External Backup

After I get everything straight, protected, etc., I want to back up the hard drive, something I’ve never done. (I back up data on a regular basis, though, on a flash drive.) Any thoughts on a good external hard drive, or will anything work? Seen some references to something called Firewire (think that’s it), but I don’t have that capability on my computer. I want to be able to put the information on another computer too, if when this one goes, I decide to get another computer instead of just a new internal hard drive in this computer. Will that work? (I’ve read it’s not a question of IF a hard drive will fry, but WHEN.) Mine is over five years old, which is probably ancient in computer years.

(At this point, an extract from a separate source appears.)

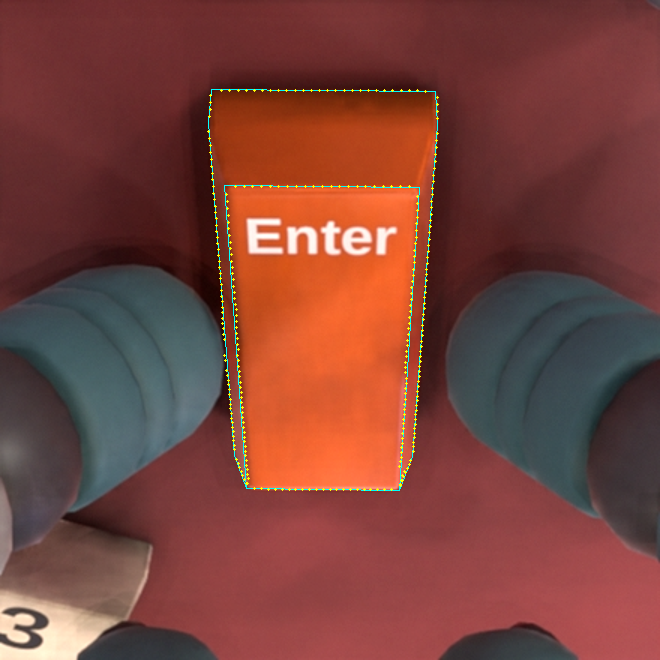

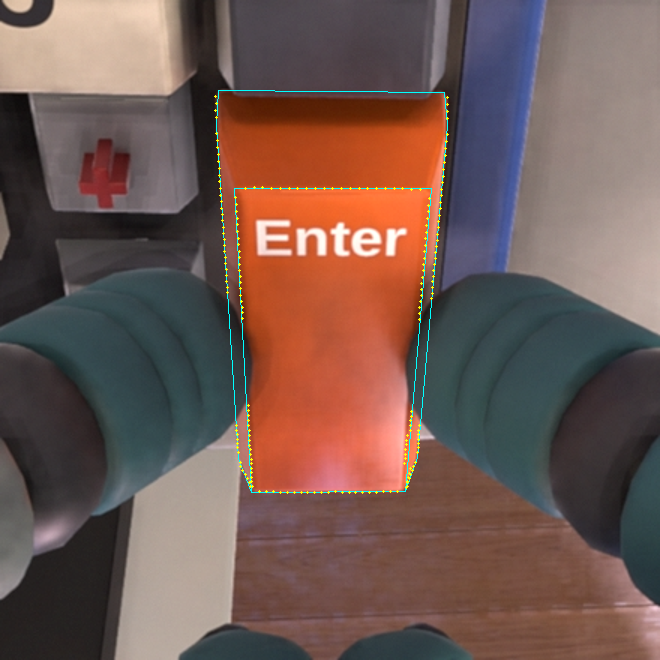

I’m assuming avast! can check an external hard drive, as it can check my flash drive.

Thanks, as always!!

http://www.portablegaming.de/images/smilies/thx.gif

It’s not that old… it works…

Yes.

I suggest a shareware in this case:
http://www.acronis.com/homecomputing/products/diskdirector/

Thanks, Tech.

I had a hard drive stop working on me in the computer I had before this one–and, um, I wasn’t in the habit of backing stuff up then. :-[ (Which is when I ordered the Dell I have now.) A couple days later, I heard on a computer radio show about putting a hard drive in the freezer overnight (don’t laugh) and that sometimes would make it work long enough to get anything off that you want. Well, I figured, might as well try it. Sounds ridiculous, but what can it hurt. Took the hard drive out, put it a ziplock back in the freezer overnight, put back in the computer the next day—and it was working again. Don’t want to have to rely on that in the future, though! ;D

I have used Paragon’s Free Software with success.
External drives are easy to connect but even with a USB2.0 port, disk read/write is really slow compared to internal IDE or SATA (If your Dell is now 5 years old it won’t have SATA). Also some on-board USB chips seem prone to errors.

If you are competent, confident and/or have a compliant IT shop, my prefernce would be an internal IDE drive in a removeable tray.

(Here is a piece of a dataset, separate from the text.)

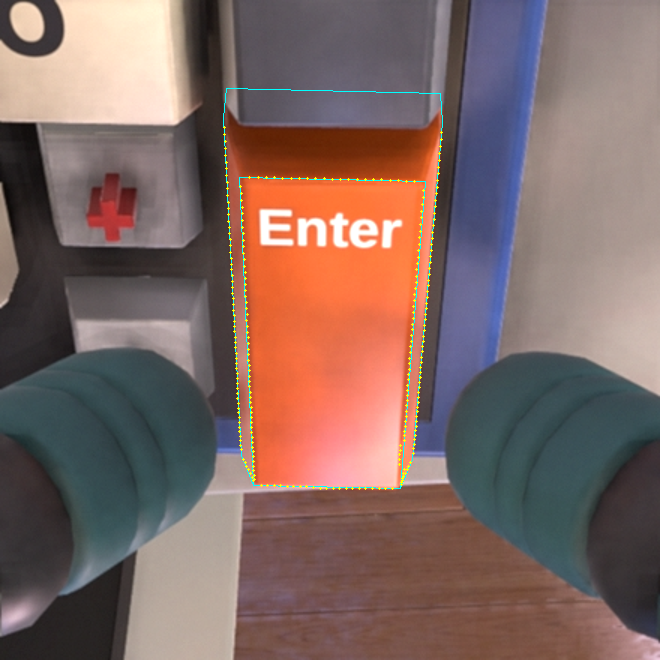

I’ve used the fridge idea too (though not the freezer - it might be too cold) to successfully clone “dead” disks to new ones using old Norton Ghost 2002 (it has switches to ignore errors).

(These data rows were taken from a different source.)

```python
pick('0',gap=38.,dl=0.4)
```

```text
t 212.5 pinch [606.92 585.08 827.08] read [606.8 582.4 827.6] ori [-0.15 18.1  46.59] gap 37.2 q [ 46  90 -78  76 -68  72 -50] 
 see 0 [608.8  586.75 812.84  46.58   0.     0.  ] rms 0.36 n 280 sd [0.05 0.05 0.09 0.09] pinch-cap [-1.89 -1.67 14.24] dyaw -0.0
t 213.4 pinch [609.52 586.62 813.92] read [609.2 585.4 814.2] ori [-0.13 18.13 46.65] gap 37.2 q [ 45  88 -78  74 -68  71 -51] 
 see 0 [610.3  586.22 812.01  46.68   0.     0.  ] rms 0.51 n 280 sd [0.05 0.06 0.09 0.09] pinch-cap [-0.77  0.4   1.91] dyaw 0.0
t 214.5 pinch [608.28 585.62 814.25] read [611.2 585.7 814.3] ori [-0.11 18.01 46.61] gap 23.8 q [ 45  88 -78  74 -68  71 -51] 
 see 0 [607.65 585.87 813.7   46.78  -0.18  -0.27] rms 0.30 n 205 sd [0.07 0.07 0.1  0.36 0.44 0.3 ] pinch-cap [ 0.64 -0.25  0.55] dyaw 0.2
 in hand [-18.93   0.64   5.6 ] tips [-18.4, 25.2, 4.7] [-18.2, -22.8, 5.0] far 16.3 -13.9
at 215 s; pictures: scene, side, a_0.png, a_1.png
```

External hard drives are more expensive than internals, but give you the flexibility of easily moving them between systems. If you purchase a Seagate or Maxtor drive you can download and install their backup (imaging) program which is called MaxBlast 5. It is a branded version of Acronis True Image ($$$), but is free for Seagate/Maxtor users.

MaxBlast 5

P.S. I have also heard of the freezer trick with a dead drive, and some reputable techs claim it actually works in some cases. :o

This Paragon one seems to have a great review on PC World, I see.

I have a partitioned hard drive right now (Dell does that all the time, I think), but if I understand correctly, that just puts your system back to the way it was when it was shipped (which is definitely better than nothing, for sure). My issue with backing up within my computer rather than externally is what if my system crashes to the point that it won’t boot to the point of getting to the recovery program/data?

This statement from PC World regarding Paragon is what I’m thinking: “Make backups to external hard disks for “off the local drive” archival. You can also create a bootable USB Flash drive to recover your PC on demand when the operating system and your native hard drive won’t boot.”

Again, my lack of education here (but increasing) may be why I’m having this issue. I do back up client data daily now (used to be once a week, and before that, egads, once a month :o ), and there other computers around the house I could use, but I just want to protect the stuff on my computer the best way possible since a lot of the stuff on it I use to run my small business. Maybe I’m overkilling here, as I already have the programs disks, and external copies of any work-related program I’ve downloaded.